Rolling
Stones
Paradoxalement,
les Rolling Stones ne sont devenus "le plus grand groupe de rock'n'roll du
monde" qu'après la mort, en 1969, de leur dandy-fondateur Brian Jones,
dont le génie fulgurant leur fera éternellement défaut par la suite.

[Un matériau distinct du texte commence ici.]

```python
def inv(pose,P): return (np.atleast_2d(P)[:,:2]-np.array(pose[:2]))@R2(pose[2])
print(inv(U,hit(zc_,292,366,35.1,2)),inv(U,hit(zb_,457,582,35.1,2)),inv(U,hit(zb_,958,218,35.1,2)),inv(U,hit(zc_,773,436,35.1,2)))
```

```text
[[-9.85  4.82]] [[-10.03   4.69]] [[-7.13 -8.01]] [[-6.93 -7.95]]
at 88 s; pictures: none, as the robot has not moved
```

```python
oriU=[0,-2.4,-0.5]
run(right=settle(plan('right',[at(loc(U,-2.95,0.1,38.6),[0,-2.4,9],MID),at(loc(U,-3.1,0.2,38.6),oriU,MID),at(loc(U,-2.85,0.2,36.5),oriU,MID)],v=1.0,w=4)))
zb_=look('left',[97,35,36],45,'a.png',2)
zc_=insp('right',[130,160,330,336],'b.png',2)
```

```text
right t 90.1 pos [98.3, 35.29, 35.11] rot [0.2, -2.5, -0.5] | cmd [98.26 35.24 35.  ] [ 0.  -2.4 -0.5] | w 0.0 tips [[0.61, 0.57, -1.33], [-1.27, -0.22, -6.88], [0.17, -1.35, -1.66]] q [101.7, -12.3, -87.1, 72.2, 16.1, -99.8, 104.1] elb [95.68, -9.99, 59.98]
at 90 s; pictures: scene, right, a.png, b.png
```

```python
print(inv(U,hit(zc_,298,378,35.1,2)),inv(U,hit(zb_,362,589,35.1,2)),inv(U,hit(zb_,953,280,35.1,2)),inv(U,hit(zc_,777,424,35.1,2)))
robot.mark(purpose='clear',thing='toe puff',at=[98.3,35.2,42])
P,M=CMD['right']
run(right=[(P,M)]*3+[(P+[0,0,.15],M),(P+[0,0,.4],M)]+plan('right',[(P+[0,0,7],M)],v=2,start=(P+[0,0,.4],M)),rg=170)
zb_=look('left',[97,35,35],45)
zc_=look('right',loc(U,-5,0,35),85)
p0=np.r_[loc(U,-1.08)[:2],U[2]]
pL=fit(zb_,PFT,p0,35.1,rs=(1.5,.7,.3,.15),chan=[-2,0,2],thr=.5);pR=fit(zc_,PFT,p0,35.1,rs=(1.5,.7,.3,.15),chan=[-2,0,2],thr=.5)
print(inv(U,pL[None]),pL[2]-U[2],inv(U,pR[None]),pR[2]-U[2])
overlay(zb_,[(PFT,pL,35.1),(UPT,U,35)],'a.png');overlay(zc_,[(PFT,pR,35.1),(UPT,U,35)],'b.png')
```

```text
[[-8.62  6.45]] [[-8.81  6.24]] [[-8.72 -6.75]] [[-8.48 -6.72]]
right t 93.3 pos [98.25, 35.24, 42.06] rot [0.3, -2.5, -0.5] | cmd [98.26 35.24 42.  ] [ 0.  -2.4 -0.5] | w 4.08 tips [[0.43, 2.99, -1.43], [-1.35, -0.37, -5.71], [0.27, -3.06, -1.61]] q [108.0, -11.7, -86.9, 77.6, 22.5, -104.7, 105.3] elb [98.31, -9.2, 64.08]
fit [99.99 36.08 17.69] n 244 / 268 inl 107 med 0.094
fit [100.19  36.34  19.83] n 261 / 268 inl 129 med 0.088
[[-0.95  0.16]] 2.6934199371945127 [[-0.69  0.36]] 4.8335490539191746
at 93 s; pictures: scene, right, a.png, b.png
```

Ils
n'accéderont à ce titre - officieux - qu'à la faveur de la séparation des
Beatles, au crépuscule des années 60. Et si, depuis, il est passé par d'autres
mains - Led Zeppelin, The Clash, U2, Guns N'Roses, Nirvana
- les bons vieux Rolling Stones sont régulièrement (1978, 1981, 1995)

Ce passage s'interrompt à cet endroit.